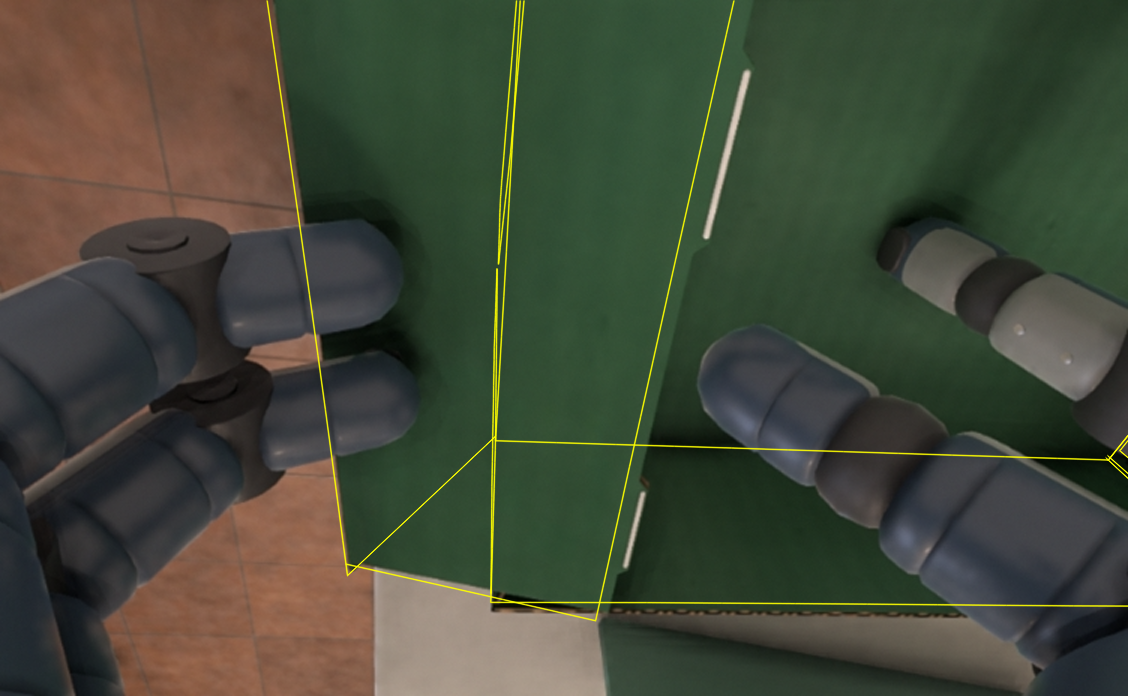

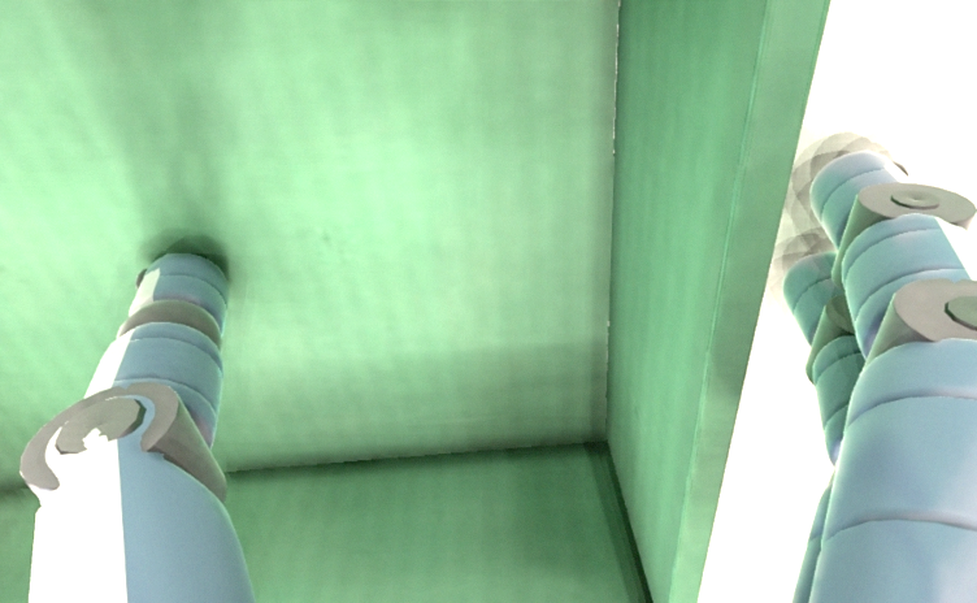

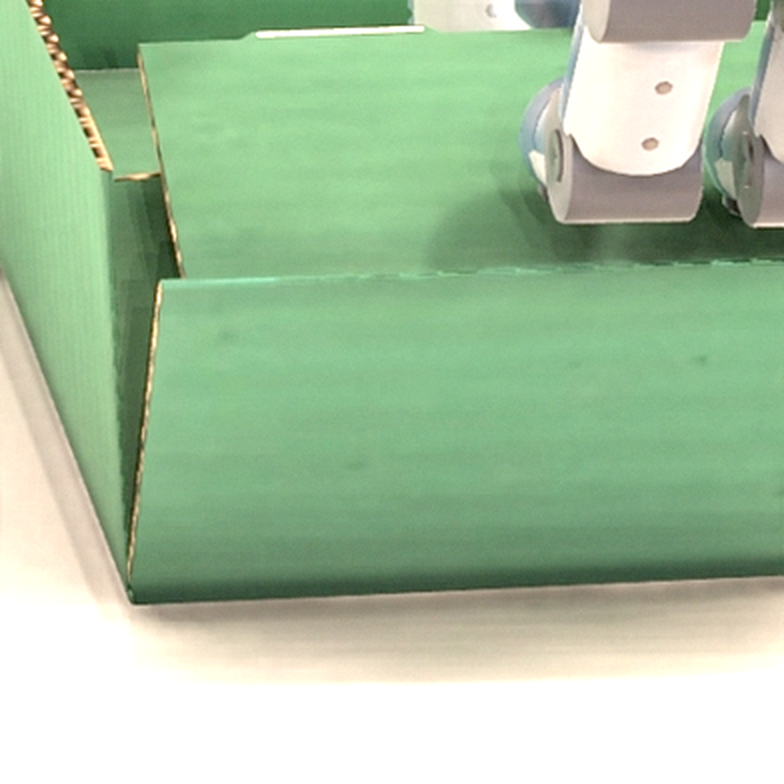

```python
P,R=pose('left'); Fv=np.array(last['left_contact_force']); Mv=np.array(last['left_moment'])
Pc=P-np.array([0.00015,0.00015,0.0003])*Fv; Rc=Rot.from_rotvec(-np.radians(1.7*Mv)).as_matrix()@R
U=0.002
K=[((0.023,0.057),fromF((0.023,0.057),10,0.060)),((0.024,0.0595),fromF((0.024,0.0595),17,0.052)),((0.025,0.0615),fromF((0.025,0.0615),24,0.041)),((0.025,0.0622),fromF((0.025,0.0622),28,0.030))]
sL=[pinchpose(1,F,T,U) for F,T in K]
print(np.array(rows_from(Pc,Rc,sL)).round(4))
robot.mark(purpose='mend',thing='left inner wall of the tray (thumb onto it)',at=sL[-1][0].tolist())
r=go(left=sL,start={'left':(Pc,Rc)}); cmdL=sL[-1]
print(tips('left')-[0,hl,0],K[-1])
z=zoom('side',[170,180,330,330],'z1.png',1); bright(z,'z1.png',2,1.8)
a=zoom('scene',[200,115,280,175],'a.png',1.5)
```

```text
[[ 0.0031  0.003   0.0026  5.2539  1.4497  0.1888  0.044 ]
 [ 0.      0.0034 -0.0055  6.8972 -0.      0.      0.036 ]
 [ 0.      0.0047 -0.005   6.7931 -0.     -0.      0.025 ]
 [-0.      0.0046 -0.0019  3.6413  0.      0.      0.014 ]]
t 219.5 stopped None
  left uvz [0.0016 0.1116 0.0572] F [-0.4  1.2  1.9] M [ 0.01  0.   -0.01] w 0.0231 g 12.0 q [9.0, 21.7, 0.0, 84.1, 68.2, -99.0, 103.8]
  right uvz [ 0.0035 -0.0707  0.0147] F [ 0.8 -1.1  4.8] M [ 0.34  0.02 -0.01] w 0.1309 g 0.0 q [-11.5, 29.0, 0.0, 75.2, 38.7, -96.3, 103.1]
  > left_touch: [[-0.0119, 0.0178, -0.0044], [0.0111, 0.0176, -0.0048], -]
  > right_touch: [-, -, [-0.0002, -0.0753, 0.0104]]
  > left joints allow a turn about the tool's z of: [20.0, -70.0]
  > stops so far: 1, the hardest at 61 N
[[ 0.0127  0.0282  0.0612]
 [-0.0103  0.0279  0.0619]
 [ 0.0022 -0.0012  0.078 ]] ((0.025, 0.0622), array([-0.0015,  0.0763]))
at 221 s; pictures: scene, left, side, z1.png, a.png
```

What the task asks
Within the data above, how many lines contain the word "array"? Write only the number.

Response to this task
4